4 . The method of claim 1 , where the pre-clean process comprises a chemical soak process in which the exposed surface of the metal layer is soaked in a precursor including tungsten fluoride (WF 6 ) or hydrogen (H 2 ) that is provided in a processing chamber.
5 . The method of claim 1 , wherein the selective deposition process comprises a chemical vapor deposition (CVD) process using a tungsten (W)-containing precursor and a hydrogen (H 2 )-containing carrier gas, at a flow rate ratio of the tungsten (W)-containing precursor to the hydrogen (H 2 )-containing carrier gas of between 0.001 and 0.007.
6 . The method of claim 1 , wherein the selectivity recovery process comprises: an oxygen (O 2 ) plasma process, an oxygen (O 2 ) thermal soak process, a hydroxyl radicals ( ⋅ OH) process, or any combination thereof.
7 . The method of claim 1 , wherein the full bottom fill process comprises:
a liner deposition process to form a liner layer on exposed inner surfaces of the via; and a metal fill process to deposit the metal fill material on the liner layer.
8 . The method of claim 7 , wherein the metal fill process comprises a chemical vapor deposition (CVD) process using a tungsten (W)-containing precursor, a hydrogen (H 2 )-containing carrier gas, and a nitrogen-containing gas.
9 . The method of claim 7 , wherein the liner layer comprises titanium nitride (TiN).
10 . A method of filling a via having a necking point, comprising:
executing one or more cycles, each cycle comprising:
performing a pre-clean process to remove metal oxides from an exposed surface of a metal layer at a bottom of the via and recover inner surfaces of the via, wherein the via is formed within a dielectric layer and has the necking point protruding within the via;
performing a selective deposition process to selectively deposit metal fill material on the exposed surface of the metal layer below the necking point; and
performing a selectivity recovery process to oxidize by-products from the selective deposition process.
11 . The method of claim 10 , wherein:
the via has a width of between 160 nm and 240 nm and a depth of between 5 μm and 20 μm, and the necking point protrudes within the via by between 100 nm and 120 nm at a height from the bottom of the via of between 400 nm and 1.2 μm.
12 . The method of claim 10 , wherein:
the metal fill material comprises tungsten (W) or molybdenum (Mo), and the dielectric layer comprises silicon oxide (SiO 2 ), silicon nitride (Si 3 N 4 ), silicon oxynitride (SiO x N y ), hafnium containing material, zirconium containing material, aluminum-containing material, lanthanum-containing material, or a combination thereof.
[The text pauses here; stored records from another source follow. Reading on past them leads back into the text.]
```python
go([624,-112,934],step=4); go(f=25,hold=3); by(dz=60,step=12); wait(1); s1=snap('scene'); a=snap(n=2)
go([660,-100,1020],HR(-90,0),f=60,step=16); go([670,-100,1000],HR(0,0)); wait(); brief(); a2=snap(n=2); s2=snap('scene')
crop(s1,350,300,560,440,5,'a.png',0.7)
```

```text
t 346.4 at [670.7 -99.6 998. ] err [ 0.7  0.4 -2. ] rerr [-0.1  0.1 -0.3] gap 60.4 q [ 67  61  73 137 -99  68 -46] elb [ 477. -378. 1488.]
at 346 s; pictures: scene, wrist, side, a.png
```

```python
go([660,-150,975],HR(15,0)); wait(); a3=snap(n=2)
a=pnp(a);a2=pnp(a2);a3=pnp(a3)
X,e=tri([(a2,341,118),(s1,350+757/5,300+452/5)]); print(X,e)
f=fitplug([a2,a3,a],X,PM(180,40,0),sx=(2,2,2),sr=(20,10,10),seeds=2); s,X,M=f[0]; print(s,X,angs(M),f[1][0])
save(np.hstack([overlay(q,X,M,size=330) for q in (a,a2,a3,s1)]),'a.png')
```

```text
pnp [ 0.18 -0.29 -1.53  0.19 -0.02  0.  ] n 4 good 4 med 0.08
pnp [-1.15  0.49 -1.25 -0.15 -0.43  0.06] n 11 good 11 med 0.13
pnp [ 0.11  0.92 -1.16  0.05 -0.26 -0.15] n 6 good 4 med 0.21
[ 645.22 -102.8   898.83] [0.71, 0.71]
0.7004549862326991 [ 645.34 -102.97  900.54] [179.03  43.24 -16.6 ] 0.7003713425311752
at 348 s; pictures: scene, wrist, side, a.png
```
13 . The method of claim 10 , where the pre-clean process comprises a chemical soak process in which the exposed surface of the metal layer is soaked in a precursor including tungsten fluoride (WF 6 ) or hydrogen (H 2 ) that is provided in a processing chamber.
14 . The method of claim 10 , wherein the selective deposition process comprises a chemical vapor deposition (CVD) process using a tungsten (W)-containing precursor and a hydrogen (H 2 )-containing carrier gas, at a flow rate ratio of the tungsten (W)-containing precursor to the hydrogen (H 2 )-containing carrier gas of between 0.001 and 0.007.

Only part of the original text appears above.